Many Gen X and millennial workers are comfortable using digital technology. But, says Cooper, Gen Z’s innate digital dexterity, compared with older generations’, gives them an edge. “The digital era has changed the way we live, work and interact with the world. Understanding these nuances is essential for the future,” he says. “Gen Z can help us make the most of the digital age.”
Jake Bjorseth dropped out of college and now runs a 30 person advertising agency (Credit: Jake Bjorseth)
‘I knew in my soul’
Some young leaders are aware that they may not have traditional leadership traits – and are leaning into their youthfulness and blind faith to inspire and succeed in their roles.
In 2018, Jake Bjorseth, dropped out of college to pursue a business idea for a Gen Z consulting firm. Today, Bjorseth, 24, runs US-based Trndsttrs, a 30-person ad agency that’s created marketing content for brands including Denny’s, Loreal and The North Face.

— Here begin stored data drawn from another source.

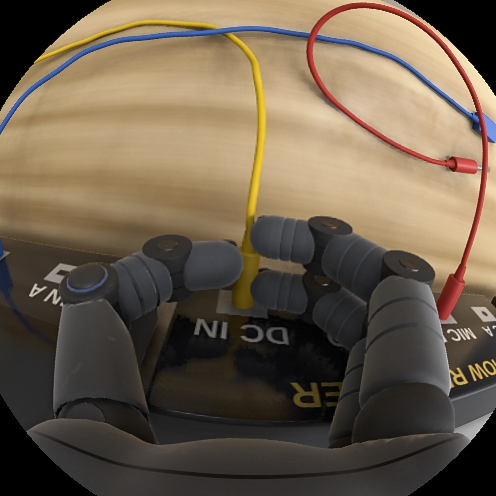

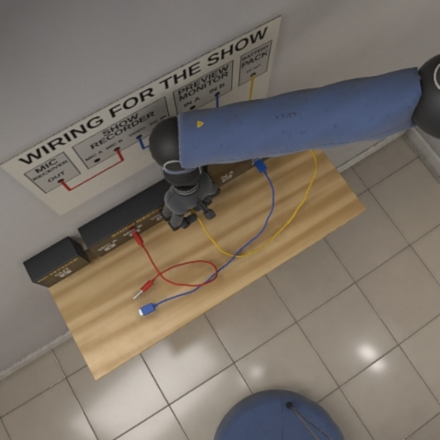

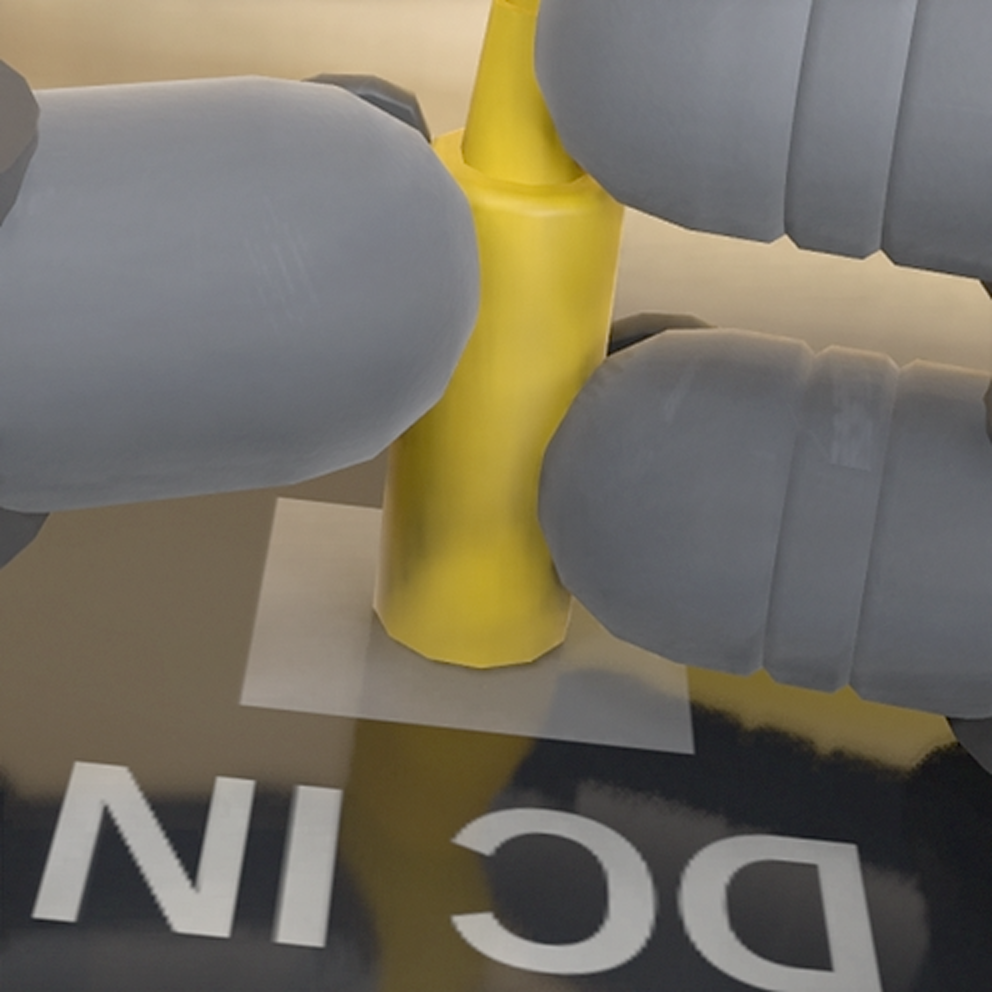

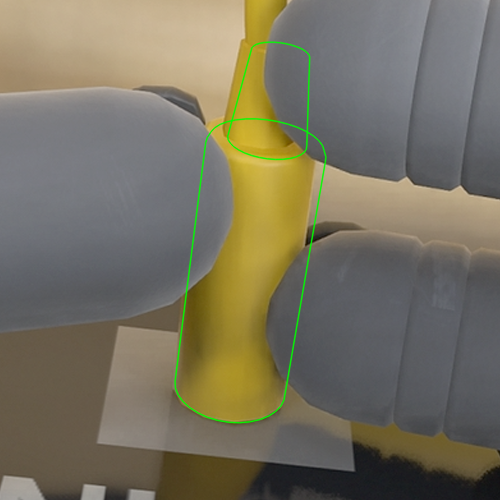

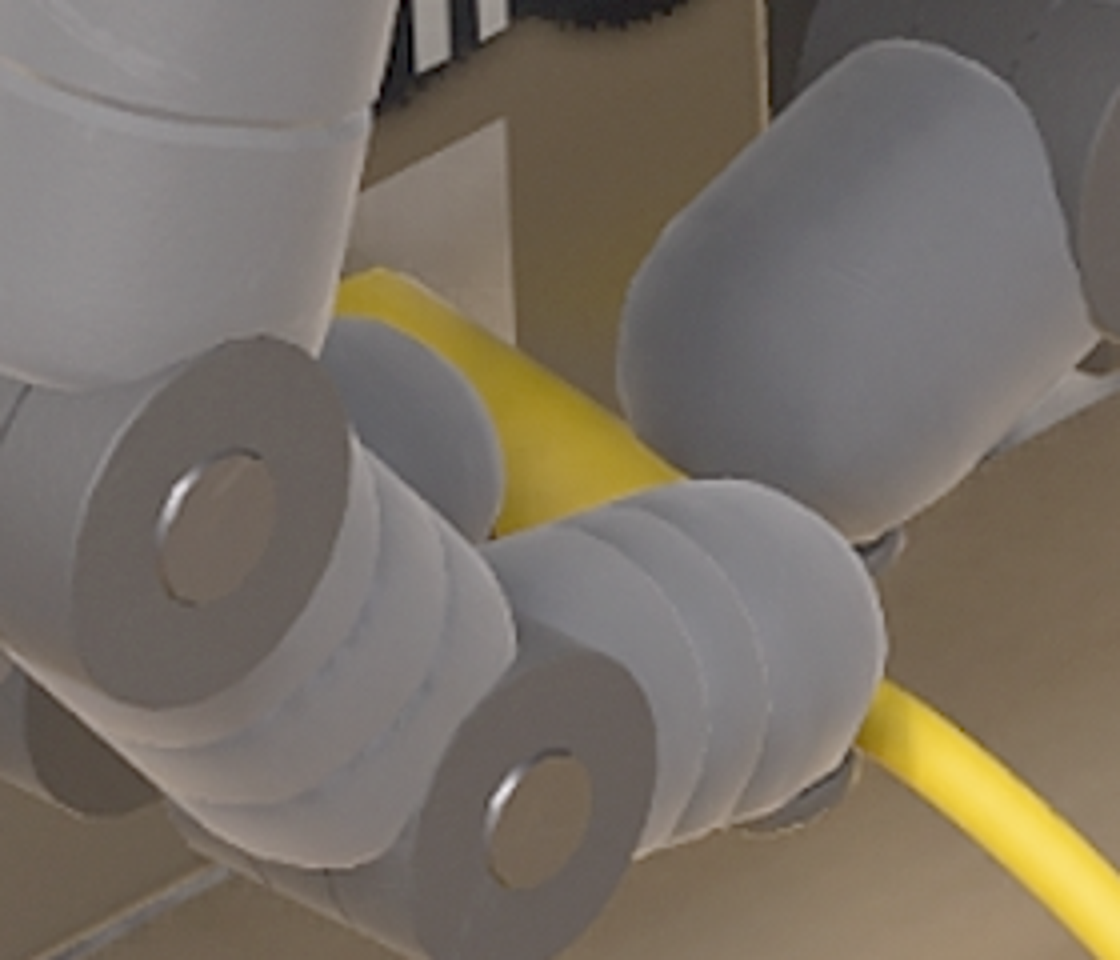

In the beginning, he says he was painfully aware that he lacked much of the experience, network and formal education of his older professional counterparts. “Everyone around me told me I was making a mistake,” he says. “But I knew in my soul, subconscious or whatever you want to call it, that if my back was against the wall with no other option, I would figure it out.”
He says was initially surprised when, in 2020, McDonald’s hired his team to create a video thanking essential workers in the early days of Covid-19. “But when the company told us they wanted to reach 18-to-21-year-olds, I realised: we are those consumers. We know these social media platforms inside and out. We haven’t spent years in corporate, and that can be to our advantage.”
Wonderkind’s De Freitas agrees. She says her team’s youth is a boon to the business – for the most part. “They’re creative thinkers. They’re not stuck in their ways. They don’t accept processes and rules just because someone 25 years ago said there was one way to do something.”
Still, occasionally, she says she comes up against problems that she has a hard time solving on her own – and since her team members have even less experience than she has, she can’t necessarily go to them for answers. “So, I turn to mentors and other people I respect. I ask: ‘how did you solve this?’,” she says.
Ultimately, there is no one right age for leadership, say management experts. Inexperience can be both positive and negative. Youth is both an asset and a liability. The right age to lead depends on the individual and the situation, says Webb.
After all, people don’t magically gain the smarts, charisma and self-awareness to guide a company and manage a workforce once they hit their 50s. “I work with plenty of older leaders who lack self-awareness,” she says. “It’s not binary.”